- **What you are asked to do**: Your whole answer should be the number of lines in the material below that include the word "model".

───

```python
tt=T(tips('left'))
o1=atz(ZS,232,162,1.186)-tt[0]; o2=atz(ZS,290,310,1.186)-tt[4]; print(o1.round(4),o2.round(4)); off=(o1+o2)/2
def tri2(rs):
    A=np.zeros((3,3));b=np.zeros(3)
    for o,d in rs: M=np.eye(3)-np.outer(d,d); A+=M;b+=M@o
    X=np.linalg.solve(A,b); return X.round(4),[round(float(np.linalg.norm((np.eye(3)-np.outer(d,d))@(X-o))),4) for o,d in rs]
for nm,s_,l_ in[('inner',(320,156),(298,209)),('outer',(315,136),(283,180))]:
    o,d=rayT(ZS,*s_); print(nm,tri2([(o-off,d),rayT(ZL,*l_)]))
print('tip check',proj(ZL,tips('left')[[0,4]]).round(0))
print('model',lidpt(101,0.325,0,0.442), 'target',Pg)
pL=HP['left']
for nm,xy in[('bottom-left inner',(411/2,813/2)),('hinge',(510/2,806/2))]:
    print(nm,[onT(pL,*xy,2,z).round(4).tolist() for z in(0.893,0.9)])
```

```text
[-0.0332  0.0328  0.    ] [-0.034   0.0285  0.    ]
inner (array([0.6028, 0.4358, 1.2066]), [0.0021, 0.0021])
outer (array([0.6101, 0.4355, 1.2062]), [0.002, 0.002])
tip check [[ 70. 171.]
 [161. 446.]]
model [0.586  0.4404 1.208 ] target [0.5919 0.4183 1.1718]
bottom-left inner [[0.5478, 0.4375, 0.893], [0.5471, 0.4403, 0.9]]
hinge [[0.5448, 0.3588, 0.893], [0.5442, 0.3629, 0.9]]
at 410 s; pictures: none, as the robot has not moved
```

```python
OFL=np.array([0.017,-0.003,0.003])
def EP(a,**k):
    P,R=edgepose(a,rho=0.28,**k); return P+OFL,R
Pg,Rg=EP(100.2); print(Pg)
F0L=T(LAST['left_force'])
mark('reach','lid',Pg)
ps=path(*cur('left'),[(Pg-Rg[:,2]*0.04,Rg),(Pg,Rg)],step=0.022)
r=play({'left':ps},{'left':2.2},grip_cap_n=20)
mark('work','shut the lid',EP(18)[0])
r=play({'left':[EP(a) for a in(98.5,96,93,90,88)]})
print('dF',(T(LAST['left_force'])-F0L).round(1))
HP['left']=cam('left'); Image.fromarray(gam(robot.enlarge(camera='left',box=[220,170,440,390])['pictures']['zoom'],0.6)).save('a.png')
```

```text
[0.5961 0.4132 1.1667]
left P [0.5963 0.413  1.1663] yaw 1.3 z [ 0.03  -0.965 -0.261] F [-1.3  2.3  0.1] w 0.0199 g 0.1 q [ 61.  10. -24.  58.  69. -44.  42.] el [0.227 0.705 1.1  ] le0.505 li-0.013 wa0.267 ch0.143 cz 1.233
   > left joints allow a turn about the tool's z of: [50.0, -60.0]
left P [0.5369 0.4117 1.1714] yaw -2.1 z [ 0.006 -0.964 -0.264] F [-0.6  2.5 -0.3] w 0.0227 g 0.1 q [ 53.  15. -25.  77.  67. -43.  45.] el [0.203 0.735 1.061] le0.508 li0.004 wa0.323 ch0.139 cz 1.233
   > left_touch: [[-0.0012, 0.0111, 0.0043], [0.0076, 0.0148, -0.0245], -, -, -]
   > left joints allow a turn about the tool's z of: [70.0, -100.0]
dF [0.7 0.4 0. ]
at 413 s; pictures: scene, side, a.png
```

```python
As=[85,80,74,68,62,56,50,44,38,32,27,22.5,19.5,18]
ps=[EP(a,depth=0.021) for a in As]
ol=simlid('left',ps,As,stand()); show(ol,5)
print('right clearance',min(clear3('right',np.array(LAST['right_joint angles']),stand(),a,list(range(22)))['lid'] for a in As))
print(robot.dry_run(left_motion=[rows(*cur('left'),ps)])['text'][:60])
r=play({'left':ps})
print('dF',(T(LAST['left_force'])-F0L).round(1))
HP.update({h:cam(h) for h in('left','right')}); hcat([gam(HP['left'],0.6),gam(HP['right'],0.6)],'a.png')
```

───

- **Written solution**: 2